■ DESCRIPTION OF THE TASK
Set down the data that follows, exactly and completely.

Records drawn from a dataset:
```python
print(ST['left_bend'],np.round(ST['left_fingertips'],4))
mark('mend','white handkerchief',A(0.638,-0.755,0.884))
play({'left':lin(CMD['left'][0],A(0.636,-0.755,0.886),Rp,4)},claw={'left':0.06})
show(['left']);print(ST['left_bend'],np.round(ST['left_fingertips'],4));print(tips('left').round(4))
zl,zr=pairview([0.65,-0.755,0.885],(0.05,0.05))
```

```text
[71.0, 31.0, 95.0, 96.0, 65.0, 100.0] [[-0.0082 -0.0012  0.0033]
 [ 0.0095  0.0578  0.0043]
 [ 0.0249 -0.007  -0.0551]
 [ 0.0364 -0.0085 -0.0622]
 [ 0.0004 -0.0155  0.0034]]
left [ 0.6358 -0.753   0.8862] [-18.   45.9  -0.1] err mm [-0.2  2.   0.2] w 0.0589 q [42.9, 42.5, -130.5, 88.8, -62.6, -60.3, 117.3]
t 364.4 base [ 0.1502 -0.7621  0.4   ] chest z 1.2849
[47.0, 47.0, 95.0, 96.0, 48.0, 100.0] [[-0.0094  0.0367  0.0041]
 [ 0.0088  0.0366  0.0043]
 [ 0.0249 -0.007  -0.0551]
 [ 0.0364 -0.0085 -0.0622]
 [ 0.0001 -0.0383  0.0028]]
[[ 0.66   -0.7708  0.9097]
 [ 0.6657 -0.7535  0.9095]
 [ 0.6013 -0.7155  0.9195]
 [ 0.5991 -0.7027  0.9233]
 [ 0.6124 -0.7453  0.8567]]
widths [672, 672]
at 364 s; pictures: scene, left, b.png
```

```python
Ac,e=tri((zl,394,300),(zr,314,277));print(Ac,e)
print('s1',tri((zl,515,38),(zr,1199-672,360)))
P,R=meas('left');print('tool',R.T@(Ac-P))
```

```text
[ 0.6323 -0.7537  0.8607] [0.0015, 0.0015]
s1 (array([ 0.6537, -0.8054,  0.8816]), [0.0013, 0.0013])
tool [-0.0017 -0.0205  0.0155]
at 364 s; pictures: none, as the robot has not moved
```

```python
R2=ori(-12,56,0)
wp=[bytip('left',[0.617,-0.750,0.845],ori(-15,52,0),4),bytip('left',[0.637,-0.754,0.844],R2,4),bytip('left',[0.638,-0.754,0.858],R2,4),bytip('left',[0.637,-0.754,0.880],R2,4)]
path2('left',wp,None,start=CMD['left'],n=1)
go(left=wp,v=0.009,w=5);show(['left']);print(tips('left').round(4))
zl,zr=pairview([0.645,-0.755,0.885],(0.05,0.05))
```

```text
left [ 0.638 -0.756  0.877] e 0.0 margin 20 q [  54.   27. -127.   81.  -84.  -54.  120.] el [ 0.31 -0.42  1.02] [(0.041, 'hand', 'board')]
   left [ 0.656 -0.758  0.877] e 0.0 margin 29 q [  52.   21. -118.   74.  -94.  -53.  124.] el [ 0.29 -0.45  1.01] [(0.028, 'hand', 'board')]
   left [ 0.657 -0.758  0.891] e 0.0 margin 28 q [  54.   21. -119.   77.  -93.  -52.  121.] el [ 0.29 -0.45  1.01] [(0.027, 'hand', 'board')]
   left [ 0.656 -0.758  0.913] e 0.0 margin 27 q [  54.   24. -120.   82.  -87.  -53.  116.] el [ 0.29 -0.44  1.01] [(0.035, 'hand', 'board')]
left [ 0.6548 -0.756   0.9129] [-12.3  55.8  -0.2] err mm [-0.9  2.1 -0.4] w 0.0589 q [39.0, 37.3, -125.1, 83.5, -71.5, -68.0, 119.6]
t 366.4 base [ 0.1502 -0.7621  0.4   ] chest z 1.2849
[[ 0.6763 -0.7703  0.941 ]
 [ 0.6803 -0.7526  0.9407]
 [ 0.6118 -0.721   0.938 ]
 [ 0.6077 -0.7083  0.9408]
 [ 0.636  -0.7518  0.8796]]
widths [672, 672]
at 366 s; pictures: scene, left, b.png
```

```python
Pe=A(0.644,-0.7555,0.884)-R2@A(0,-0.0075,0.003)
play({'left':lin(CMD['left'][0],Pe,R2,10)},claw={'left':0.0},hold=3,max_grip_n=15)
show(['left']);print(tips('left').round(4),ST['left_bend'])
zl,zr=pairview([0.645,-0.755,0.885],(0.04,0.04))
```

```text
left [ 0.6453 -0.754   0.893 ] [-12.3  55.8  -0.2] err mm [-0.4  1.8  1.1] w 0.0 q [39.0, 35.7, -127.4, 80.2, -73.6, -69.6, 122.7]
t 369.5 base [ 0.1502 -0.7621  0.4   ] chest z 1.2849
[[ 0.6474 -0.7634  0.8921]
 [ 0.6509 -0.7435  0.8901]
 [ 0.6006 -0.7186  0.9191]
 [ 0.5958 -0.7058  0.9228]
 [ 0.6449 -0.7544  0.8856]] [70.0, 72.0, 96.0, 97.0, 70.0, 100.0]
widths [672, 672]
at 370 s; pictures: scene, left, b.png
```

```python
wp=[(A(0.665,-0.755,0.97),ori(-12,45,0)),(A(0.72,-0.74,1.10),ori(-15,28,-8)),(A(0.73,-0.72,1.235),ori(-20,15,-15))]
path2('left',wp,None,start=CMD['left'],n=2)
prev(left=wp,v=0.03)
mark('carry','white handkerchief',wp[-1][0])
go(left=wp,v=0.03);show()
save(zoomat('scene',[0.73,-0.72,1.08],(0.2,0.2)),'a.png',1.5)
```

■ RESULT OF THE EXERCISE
```python
print(ST['left_bend'],np.round(ST['left_fingertips'],4))
mark('mend','white handkerchief',A(0.638,-0.755,0.884))
play({'left':lin(CMD['left'][0],A(0.636,-0.755,0.886),Rp,4)},claw={'left':0.06})
show(['left']);print(ST['left_bend'],np.round(ST['left_fingertips'],4));print(tips('left').round(4))
zl,zr=pairview([0.65,-0.755,0.885],(0.05,0.05))
```

```text
[71.0, 31.0, 95.0, 96.0, 65.0, 100.0] [[-0.0082 -0.0012  0.0033]
 [ 0.0095  0.0578  0.0043]
 [ 0.0249 -0.007  -0.0551]
 [ 0.0364 -0.0085 -0.0622]
 [ 0.0004 -0.0155  0.0034]]
left [ 0.6358 -0.753   0.8862] [-18.   45.9  -0.1] err mm [-0.2  2.   0.2] w 0.0589 q [42.9, 42.5, -130.5, 88.8, -62.6, -60.3, 117.3]
t 364.4 base [ 0.1502 -0.7621  0.4   ] chest z 1.2849
[47.0, 47.0, 95.0, 96.0, 48.0, 100.0] [[-0.0094  0.0367  0.0041]
 [ 0.0088  0.0366  0.0043]
 [ 0.0249 -0.007  -0.0551]
 [ 0.0364 -0.0085 -0.0622]
 [ 0.0001 -0.0383  0.0028]]
[[ 0.66   -0.7708  0.9097]
 [ 0.6657 -0.7535  0.9095]
 [ 0.6013 -0.7155  0.9195]
 [ 0.5991 -0.7027  0.9233]
 [ 0.6124 -0.7453  0.8567]]
widths [672, 672]
at 364 s; pictures: scene, left, b.png
```

```python
Ac,e=tri((zl,394,300),(zr,314,277));print(Ac,e)
print('s1',tri((zl,515,38),(zr,1199-672,360)))
P,R=meas('left');print('tool',R.T@(Ac-P))
```

```text
[ 0.6323 -0.7537  0.8607] [0.0015, 0.0015]
s1 (array([ 0.6537, -0.8054,  0.8816]), [0.0013, 0.0013])
tool [-0.0017 -0.0205  0.0155]
at 364 s; pictures: none, as the robot has not moved
```

```python
R2=ori(-12,56,0)
wp=[bytip('left',[0.617,-0.750,0.845],ori(-15,52,0),4),bytip('left',[0.637,-0.754,0.844],R2,4),bytip('left',[0.638,-0.754,0.858],R2,4),bytip('left',[0.637,-0.754,0.880],R2,4)]
path2('left',wp,None,start=CMD['left'],n=1)
go(left=wp,v=0.009,w=5);show(['left']);print(tips('left').round(4))
zl,zr=pairview([0.645,-0.755,0.885],(0.05,0.05))
```

```text
left [ 0.638 -0.756  0.877] e 0.0 margin 20 q [  54.   27. -127.   81.  -84.  -54.  120.] el [ 0.31 -0.42  1.02] [(0.041, 'hand', 'board')]
   left [ 0.656 -0.758  0.877] e 0.0 margin 29 q [  52.   21. -118.   74.  -94.  -53.  124.] el [ 0.29 -0.45  1.01] [(0.028, 'hand', 'board')]
   left [ 0.657 -0.758  0.891] e 0.0 margin 28 q [  54.   21. -119.   77.  -93.  -52.  121.] el [ 0.29 -0.45  1.01] [(0.027, 'hand', 'board')]
   left [ 0.656 -0.758  0.913] e 0.0 margin 27 q [  54.   24. -120.   82.  -87.  -53.  116.] el [ 0.29 -0.44  1.01] [(0.035, 'hand', 'board')]
left [ 0.6548 -0.756   0.9129] [-12.3  55.8  -0.2] err mm [-0.9  2.1 -0.4] w 0.0589 q [39.0, 37.3, -125.1, 83.5, -71.5, -68.0, 119.6]
t 366.4 base [ 0.1502 -0.7621  0.4   ] chest z 1.2849
[[ 0.6763 -0.7703  0.941 ]
 [ 0.6803 -0.7526  0.9407]
 [ 0.6118 -0.721   0.938 ]
 [ 0.6077 -0.7083  0.9408]
 [ 0.636  -0.7518  0.8796]]
widths [672, 672]
at 366 s; pictures: scene, left, b.png
```

```python
Pe=A(0.644,-0.7555,0.884)-R2@A(0,-0.0075,0.003)
play({'left':lin(CMD['left'][0],Pe,R2,10)},claw={'left':0.0},hold=3,max_grip_n=15)
show(['left']);print(tips('left').round(4),ST['left_bend'])
zl,zr=pairview([0.645,-0.755,0.885],(0.04,0.04))
```

```text
left [ 0.6453 -0.754   0.893 ] [-12.3  55.8  -0.2] err mm [-0.4  1.8  1.1] w 0.0 q [39.0, 35.7, -127.4, 80.2, -73.6, -69.6, 122.7]
t 369.5 base [ 0.1502 -0.7621  0.4   ] chest z 1.2849
[[ 0.6474 -0.7634  0.8921]
 [ 0.6509 -0.7435  0.8901]
 [ 0.6006 -0.7186  0.9191]
 [ 0.5958 -0.7058  0.9228]
 [ 0.6449 -0.7544  0.8856]] [70.0, 72.0, 96.0, 97.0, 70.0, 100.0]
widths [672, 672]
at 370 s; pictures: scene, left, b.png
```

```python
wp=[(A(0.665,-0.755,0.97),ori(-12,45,0)),(A(0.72,-0.74,1.10),ori(-15,28,-8)),(A(0.73,-0.72,1.235),ori(-20,15,-15))]
path2('left',wp,None,start=CMD['left'],n=2)
prev(left=wp,v=0.03)
mark('carry','white handkerchief',wp[-1][0])
go(left=wp,v=0.03);show()
save(zoomat('scene',[0.73,-0.72,1.08],(0.2,0.2)),'a.png',1.5)
```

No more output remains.